人を信じられない夢主と、信じてほしいと思っている街の若者(1) ページ3
「う…ああ…」
そうだ、私…捨てられたんだ…
私は国の貴族…だった。
婚約を破棄され、その上、平民に王子を取られてしまった。
そんな私に愛想を尽かしたお母様、お父様は、私を捨てたのだ。
母・父「もうあなたは要らない。」
そうして捨てられた私は…
「う゛…あ゛あ゛あ゛あ゛あ゛あ゛あ゛あ゛あ゛あ゛あ゛あ゛!!!!!」
こんな…こんなところに…
私の名前はA。
前の名前は、A・マージ・サーティ。
有力貴族の娘だった。
ここは治安が悪いで有名な地区。
お母様も、お父様も、私をここに放っておけば、いずれタヒぬとでも思ったのだろう。
つらい。
見捨てられたんだ…
平民ごときが…とか思っている暇もない。
今は私も平民だ。
有名で有力な家の人間ではなくなったんだ。
(くぅぅぅ)
お腹が空いた。
かといってボロボロの服を着て、この地区から出るわけにはいかない。
出たとしても、皆に無視されるからだ。
こんなみすぼらしい格好をしていると、街の人は物すら売ってくれない。
でも、少しだけでもと、希望を持ち、街の方へと私は向かう。
ーー…
街へ出る直前のところ。なんだか騒がしい。
「スープ!スープ配ってまーす!!」
…?
数人、明らかに街の人が、この地区の人々に、食料を分け与えている…?
この状況が、私は飲み込めなかった。
街の人は、みんな、私達に冷たく当たる。
ずっと、そう思っていた。
私より3歳ほど若そうな、一人の街の若者が、こちらによって来た。
「そこのお姉さんも、1杯スープはいかが?お口に合うかはわかりませんけれど…」
こんな私にも、敬意を払ってくれているのがわかる。
「私はお金を持っていないのです。
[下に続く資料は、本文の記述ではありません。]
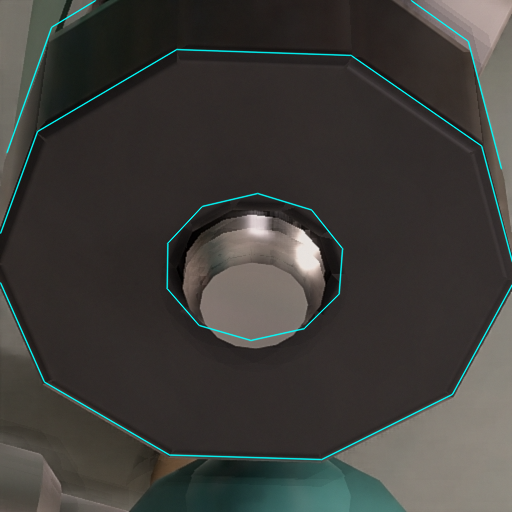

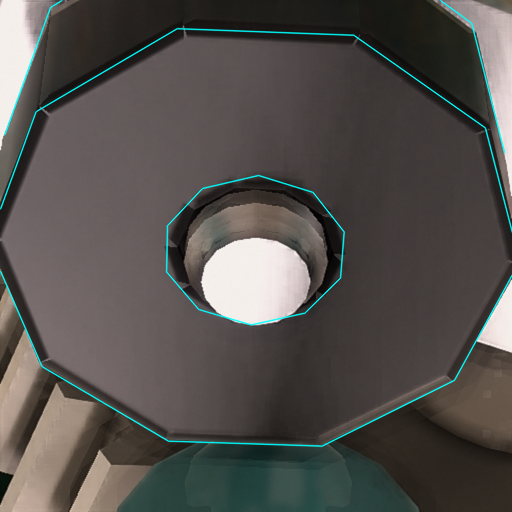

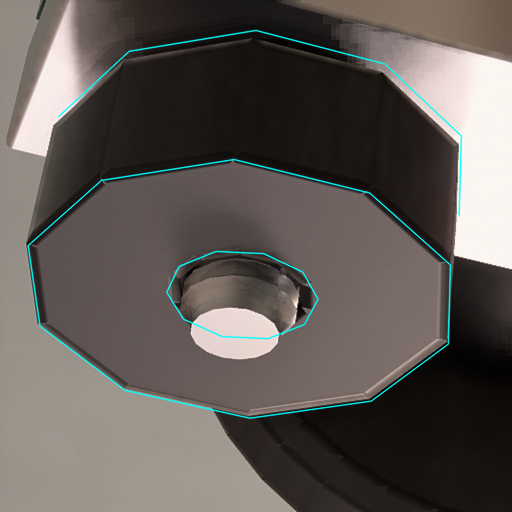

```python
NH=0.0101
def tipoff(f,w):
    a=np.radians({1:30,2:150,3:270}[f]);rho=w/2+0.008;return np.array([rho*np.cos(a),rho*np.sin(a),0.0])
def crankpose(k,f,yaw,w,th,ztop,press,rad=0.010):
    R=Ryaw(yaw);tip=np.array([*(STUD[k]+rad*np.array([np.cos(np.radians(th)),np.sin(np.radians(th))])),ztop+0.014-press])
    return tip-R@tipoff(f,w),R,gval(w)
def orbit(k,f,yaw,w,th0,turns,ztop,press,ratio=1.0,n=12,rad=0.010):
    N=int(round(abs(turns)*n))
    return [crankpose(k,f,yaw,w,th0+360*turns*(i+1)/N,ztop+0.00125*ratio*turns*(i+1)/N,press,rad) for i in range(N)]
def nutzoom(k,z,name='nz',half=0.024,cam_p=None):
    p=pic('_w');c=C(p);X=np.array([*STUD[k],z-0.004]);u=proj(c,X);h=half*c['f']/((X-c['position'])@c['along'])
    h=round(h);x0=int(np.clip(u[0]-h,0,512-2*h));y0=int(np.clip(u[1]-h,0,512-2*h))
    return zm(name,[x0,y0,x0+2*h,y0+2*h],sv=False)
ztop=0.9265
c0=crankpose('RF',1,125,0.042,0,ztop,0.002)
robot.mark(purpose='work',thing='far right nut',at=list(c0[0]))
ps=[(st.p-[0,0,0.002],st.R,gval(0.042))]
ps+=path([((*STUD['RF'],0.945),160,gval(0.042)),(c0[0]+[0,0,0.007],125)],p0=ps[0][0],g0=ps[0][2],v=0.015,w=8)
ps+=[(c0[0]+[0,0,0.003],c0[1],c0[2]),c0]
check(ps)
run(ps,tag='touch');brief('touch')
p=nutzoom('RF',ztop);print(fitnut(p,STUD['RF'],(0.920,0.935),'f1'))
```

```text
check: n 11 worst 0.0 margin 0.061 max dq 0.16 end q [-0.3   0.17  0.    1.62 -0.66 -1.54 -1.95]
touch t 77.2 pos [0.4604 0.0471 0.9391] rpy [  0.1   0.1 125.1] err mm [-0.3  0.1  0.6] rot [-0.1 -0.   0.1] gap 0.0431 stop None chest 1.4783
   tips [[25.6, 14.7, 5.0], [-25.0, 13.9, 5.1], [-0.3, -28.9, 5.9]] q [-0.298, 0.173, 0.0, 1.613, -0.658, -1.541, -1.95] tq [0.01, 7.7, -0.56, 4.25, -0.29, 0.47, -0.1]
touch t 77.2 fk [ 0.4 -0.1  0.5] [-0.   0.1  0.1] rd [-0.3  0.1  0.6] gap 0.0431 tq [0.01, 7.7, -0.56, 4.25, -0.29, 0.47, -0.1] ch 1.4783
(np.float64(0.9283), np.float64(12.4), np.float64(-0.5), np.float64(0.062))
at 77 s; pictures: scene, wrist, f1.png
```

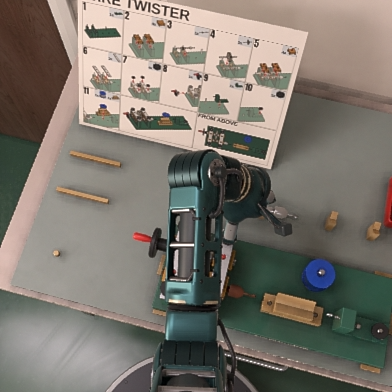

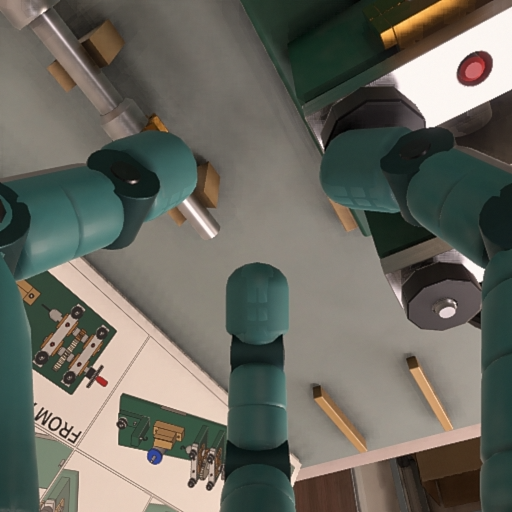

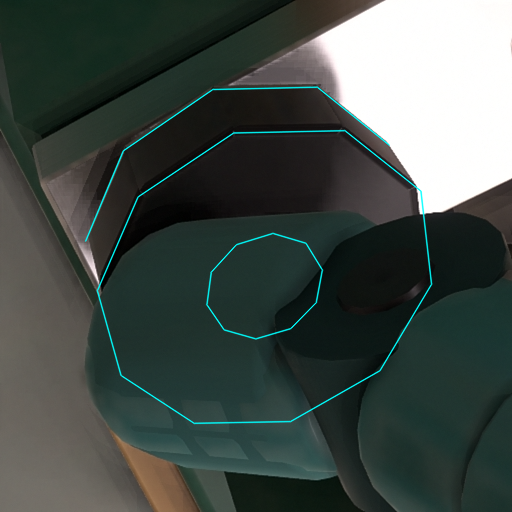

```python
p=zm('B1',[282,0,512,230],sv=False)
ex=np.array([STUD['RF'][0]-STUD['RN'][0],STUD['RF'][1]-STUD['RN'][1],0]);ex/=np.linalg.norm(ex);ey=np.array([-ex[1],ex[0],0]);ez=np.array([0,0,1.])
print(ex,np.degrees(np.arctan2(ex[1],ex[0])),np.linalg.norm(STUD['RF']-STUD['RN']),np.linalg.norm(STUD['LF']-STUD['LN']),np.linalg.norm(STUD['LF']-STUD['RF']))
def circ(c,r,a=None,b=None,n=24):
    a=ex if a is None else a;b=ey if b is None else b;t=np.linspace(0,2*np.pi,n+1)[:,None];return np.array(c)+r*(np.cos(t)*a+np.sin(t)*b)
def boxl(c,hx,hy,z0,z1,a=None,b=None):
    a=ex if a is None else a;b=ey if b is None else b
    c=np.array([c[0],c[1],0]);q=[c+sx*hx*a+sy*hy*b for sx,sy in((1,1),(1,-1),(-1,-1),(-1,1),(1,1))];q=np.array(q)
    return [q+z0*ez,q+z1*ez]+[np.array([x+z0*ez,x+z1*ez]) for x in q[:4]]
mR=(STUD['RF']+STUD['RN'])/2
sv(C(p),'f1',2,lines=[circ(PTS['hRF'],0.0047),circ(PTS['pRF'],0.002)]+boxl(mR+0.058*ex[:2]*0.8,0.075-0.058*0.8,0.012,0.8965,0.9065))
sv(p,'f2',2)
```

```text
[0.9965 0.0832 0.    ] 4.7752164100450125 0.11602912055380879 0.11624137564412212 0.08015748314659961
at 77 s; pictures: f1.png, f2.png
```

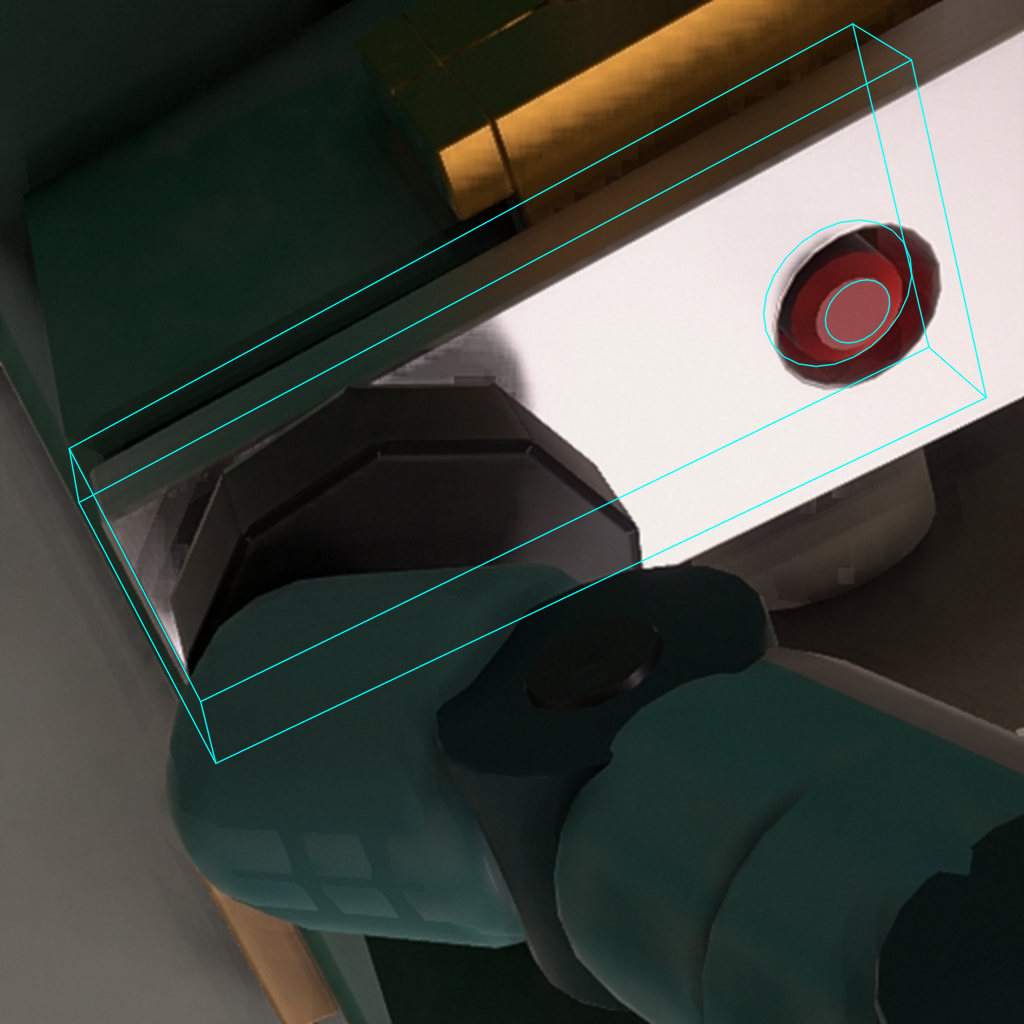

だからお金は巻き上げられませんよ?」
私はキツめの口調で言った。
お金目的の人間の目には見えなかった。
けれども、私を騙しているかもしれない。
いつのまにか、私は疑心暗鬼になっていた。
だれも、信じられない。
どうせみんな、捨てるんだ。
私のことなんて。
「お金なんて、必要ありませんよ?」
本当に不思議そうな声色だった。
私からお金をもらうなんて概念が無いような。
そんな、声色だった。
けれど、信じられない。
こんなに親切にしてくれる。
だからこそ、信じられないのだ。
「どうせ…どうせ!!
何もかも奪い取って、要らなくなった私を捨てるのでしょう。」
もうなにも…信じられない…!
つづく…
作者↓
サーティは最低から取りました(文字数)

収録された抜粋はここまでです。